Семнадцать французских и два английских врача, английский посол и около ста зрителей присутствовали при вскрытии. И, хотя вердикт эскулапов был однозначен: «Смерть от холерной болезни, вызванной подогревом желчи», мало кого это убедило. Тем более что после кончины особы голубой крови по неизвестным причинам в «нежной Франции» начало умирать при подозрительных обстоятельствах множество людей, в том числе – и заметных. Заговорили о возникновении целого общества магов и колдуний, об изготовлении большого количества ядов, которые парижане, по своей страсти во всем видеть, прежде всего, смешную сторону, назвали «порошком наследования».
И в самом деле: Великий век помимо нескончаемых войн был пронизан придворными скандалами и великосветскими изменами, сведением счетов в супружеских парах голубой крови и громкими разорениями аристократов-игроков… Если прибавить к этому и активность проповедников-сатанистов, множащих своих адептов, отказавшихся от христианской веры, можно понять, почему яды сделались серьезной проблемой для французского государства. Это вынудило Людовика XIV провести в обстановке секретности переговоры с монархами Испании и Англии для достижения договоренности – прообраза международных конвенций и коалиций будущего – об отказе отравителям в убежище в случае их бегства в другую страну.
Но вернемся, как считали многие, к убийству Мадам – так во Франции, не только при дворе, называли герцогиню Орлеанскую, жену брата короля. В злодеянии заподозрили, учитывая болезненный интерес Филиппа Орлеанского к мужчинам, его недавнего фаворита шевалье де Лоррена, который мог затаить злобу на Генриетту Английскую после того, как она добилась от короля и от мужа его высылки за границу. Домыслы… Впрочем, отсутствие прямых доказательств против шевалье ничуть не способствовало устранению подозрений о причастности высшего света королевства к участившимся в нем отравлениям.
В 1673 году скончался при не выясненных до конца обстоятельствах граф Эжен-Морис де Суассон. Ему исполнилось тридцать восемь, и он был полон здоровья и задора, как галльский петушок. Подозрение пало на жену графа Олимпию Манчини. Племянница кардинала Мазарини, первого министра двора, эта импозантная дама некогда считалась любовницей Людовика XIV, от которого у нее даже был сын, родившийся вполне доношенным через шесть месяцев после свадьбы с графом де Суассоном.
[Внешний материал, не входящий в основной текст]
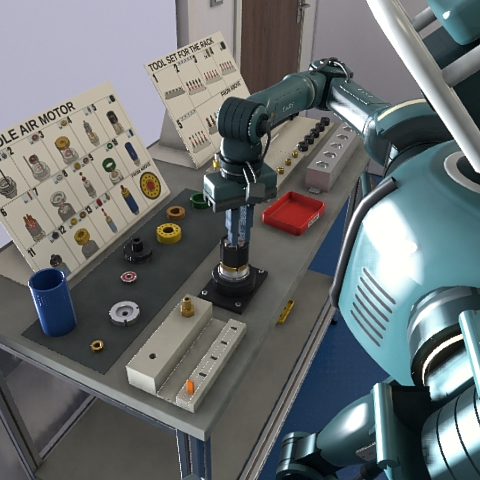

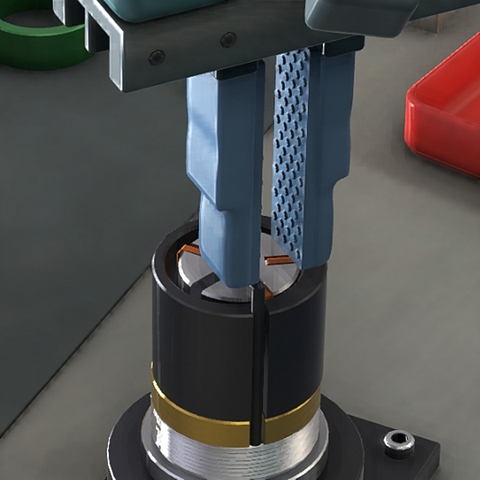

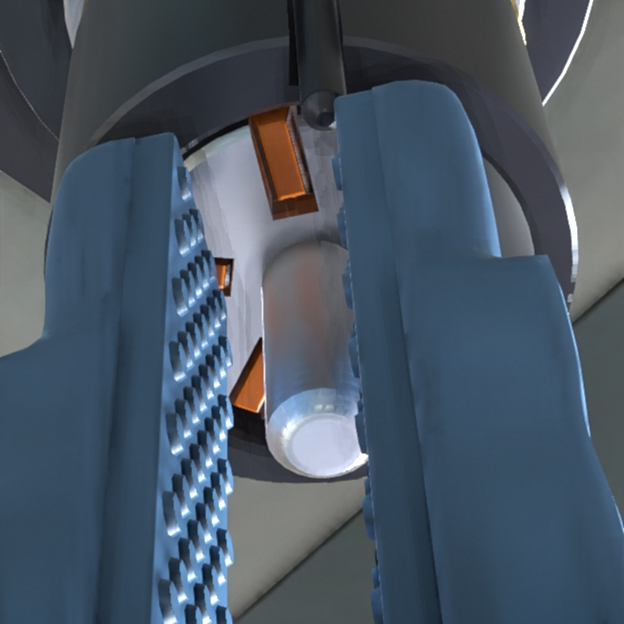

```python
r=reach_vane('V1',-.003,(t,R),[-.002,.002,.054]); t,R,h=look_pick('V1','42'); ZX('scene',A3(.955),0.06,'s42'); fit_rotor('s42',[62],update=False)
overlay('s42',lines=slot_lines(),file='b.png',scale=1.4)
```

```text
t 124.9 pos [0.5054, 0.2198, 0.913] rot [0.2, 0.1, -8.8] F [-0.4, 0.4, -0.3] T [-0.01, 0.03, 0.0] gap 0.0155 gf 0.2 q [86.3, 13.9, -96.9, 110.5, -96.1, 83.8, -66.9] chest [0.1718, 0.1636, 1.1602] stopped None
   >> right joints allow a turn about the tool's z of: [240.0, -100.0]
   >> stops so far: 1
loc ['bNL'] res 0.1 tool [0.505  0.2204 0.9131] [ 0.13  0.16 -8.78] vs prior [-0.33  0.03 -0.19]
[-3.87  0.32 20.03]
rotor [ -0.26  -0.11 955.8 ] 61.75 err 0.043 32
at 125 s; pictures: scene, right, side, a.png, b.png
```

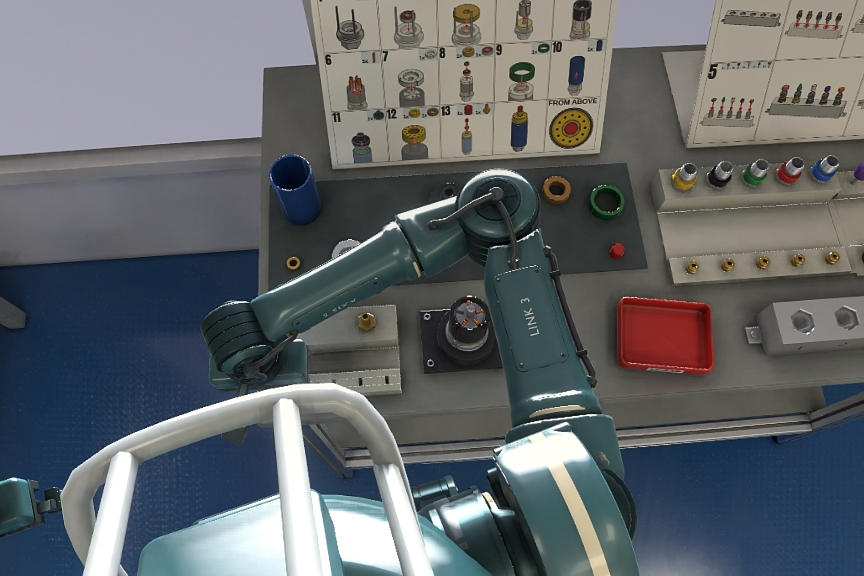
Обладательница поистине южного темперамента, Олимпия – с одной стороны – никак не хотела смириться с отставкой у любвеобильного короля, который предпочитал более молодых фавориток, а с другой – откровенно тяготилась браком с графом, женившимся на ней по приказу монарха.
Впрочем, убедительных улик против итальянки тогда не было. Если бы не одно не очень заметное и тем не менее существенное «но». Дело в том, что племянница Мазарини втихую увлекалась черной магией. Дружила с шевалье де Ванненом, алхимиком-любителем, колдовавшим на внутренностях только что убитого спаниеля, и посещала некую Ла Вуазен, даму приятную во всех отношениях, но открыто занимающуюся ведьмачеством. Кроме того, одновременно со смертью графа де Суассона пролился свет на такие преступления, каких ранее не видывали даже в Париже. На череду отравлений, как две капли воды похожих по их смертельным приметам на безвременную кончину супруга Олимпии Манчини.
…Яд не оставлял следов. Он убивал и будучи растворенным в воде или в вине, и как порошок: достаточно было насыпать эту белоснежную субстанцию в белье, в одежду или в постель, чтобы покончить с жертвой. Можно было и запечь с ним хлеб, это тоже действовало. По слухам, порошок состоял из матового стекла, «свинцового сахара», мышьяка и порошкообразной версии «аква Тофана». Смесь была настолько забористой, что довольно было лишь один раз вдохнуть, втянуть в себя порошок, чтобы мгновенно отдать концы.